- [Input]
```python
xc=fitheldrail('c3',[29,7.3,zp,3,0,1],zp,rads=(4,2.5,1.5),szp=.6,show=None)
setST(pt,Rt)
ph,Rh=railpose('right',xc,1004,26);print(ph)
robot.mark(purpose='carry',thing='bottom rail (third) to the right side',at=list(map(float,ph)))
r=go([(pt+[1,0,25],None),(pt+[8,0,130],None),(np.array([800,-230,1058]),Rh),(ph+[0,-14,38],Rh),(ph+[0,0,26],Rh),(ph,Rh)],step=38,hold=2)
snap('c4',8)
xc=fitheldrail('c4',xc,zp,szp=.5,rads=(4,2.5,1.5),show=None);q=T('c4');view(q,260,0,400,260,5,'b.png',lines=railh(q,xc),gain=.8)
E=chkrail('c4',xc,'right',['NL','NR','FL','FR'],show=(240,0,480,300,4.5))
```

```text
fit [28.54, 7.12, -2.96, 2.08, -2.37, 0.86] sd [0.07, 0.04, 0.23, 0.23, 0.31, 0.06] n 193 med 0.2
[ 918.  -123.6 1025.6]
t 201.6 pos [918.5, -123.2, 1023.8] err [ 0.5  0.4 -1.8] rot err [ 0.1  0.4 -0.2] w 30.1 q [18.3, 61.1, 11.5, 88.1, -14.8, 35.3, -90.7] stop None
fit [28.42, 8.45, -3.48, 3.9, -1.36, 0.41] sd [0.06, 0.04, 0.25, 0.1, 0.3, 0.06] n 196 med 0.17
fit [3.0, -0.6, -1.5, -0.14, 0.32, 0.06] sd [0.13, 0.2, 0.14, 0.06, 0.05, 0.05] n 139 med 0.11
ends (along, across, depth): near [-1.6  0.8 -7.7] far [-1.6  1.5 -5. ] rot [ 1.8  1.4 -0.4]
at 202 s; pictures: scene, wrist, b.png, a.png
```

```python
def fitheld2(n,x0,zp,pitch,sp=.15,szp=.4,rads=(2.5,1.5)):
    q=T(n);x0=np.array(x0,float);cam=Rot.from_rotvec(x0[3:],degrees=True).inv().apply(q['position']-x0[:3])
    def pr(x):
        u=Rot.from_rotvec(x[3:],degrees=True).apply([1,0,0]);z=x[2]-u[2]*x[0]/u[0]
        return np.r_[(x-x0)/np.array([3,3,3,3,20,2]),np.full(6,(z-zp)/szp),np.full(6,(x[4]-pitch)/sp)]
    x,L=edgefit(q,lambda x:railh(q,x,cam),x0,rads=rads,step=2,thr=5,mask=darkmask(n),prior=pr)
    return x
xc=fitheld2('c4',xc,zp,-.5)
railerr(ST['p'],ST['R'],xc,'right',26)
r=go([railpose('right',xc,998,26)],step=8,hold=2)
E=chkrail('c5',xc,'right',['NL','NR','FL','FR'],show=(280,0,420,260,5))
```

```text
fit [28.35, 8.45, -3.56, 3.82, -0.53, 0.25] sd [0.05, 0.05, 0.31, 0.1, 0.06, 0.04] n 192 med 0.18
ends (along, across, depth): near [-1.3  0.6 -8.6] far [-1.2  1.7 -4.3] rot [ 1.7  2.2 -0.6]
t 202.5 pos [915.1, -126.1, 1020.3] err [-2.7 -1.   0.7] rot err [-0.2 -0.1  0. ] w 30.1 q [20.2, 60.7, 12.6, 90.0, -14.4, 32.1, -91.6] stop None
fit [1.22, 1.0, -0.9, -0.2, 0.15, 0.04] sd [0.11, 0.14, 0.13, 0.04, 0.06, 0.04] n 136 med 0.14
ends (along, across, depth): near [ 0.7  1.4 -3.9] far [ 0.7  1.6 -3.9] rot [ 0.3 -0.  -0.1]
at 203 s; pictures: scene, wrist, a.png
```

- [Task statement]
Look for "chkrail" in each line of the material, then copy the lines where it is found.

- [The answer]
E=chkrail('c4',xc,'right',['NL','NR','FL','FR'],show=(240,0,480,300,4.5))
E=chkrail('c5',xc,'right',['NL','NR','FL','FR'],show=(280,0,420,260,5))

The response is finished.